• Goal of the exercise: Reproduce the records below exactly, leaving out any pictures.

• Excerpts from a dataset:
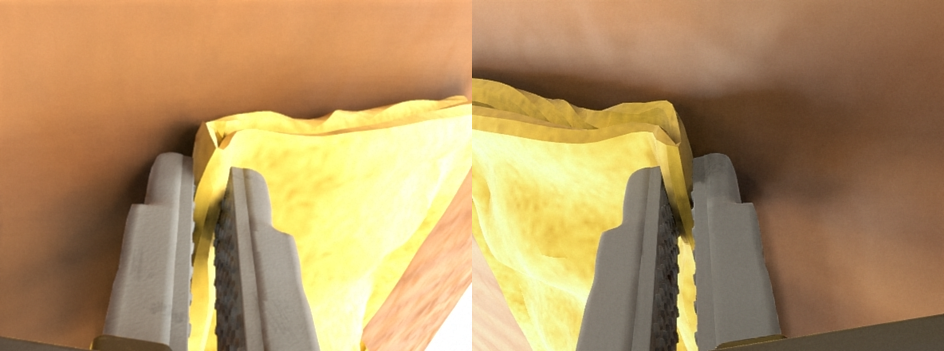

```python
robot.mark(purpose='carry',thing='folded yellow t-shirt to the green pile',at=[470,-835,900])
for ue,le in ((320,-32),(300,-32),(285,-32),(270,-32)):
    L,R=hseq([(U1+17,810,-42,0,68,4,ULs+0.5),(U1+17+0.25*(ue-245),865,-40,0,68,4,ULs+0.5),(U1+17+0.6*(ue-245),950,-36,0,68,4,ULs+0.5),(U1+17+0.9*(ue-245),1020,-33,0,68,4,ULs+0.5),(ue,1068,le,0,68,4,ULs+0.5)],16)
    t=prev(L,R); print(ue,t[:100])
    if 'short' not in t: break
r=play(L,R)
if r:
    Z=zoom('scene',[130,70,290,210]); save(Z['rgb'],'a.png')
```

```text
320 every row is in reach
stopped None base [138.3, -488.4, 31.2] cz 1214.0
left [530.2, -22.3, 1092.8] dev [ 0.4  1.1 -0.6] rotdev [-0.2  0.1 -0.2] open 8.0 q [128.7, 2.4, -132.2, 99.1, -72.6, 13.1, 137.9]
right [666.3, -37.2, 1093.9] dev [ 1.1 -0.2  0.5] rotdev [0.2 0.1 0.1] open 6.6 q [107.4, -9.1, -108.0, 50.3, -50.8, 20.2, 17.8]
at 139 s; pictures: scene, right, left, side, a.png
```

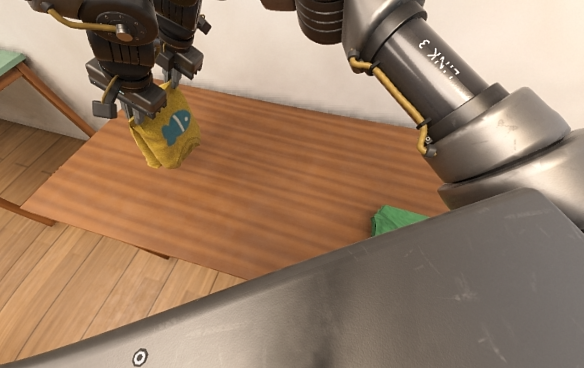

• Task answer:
```python
robot.mark(purpose='carry',thing='folded yellow t-shirt to the green pile',at=[470,-835,900])
for ue,le in ((320,-32),(300,-32),(285,-32),(270,-32)):
    L,R=hseq([(U1+17,810,-42,0,68,4,ULs+0.5),(U1+17+0.25*(ue-245),865,-40,0,68,4,ULs+0.5),(U1+17+0.6*(ue-245),950,-36,0,68,4,ULs+0.5),(U1+17+0.9*(ue-245),1020,-33,0,68,4,ULs+0.5),(ue,1068,le,0,68,4,ULs+0.5)],16)
    t=prev(L,R); print(ue,t[:100])
    if 'short' not in t: break
r=play(L,R)
if r:
    Z=zoom('scene',[130,70,290,210]); save(Z['rgb'],'a.png')
```

```text
320 every row is in reach
stopped None base [138.3, -488.4, 31.2] cz 1214.0
left [530.2, -22.3, 1092.8] dev [ 0.4  1.1 -0.6] rotdev [-0.2  0.1 -0.2] open 8.0 q [128.7, 2.4, -132.2, 99.1, -72.6, 13.1, 137.9]
right [666.3, -37.2, 1093.9] dev [ 1.1 -0.2  0.5] rotdev [0.2 0.1 0.1] open 6.6 q [107.4, -9.1, -108.0, 50.3, -50.8, 20.2, 17.8]
at 139 s; pictures: scene, right, left, side, a.png
```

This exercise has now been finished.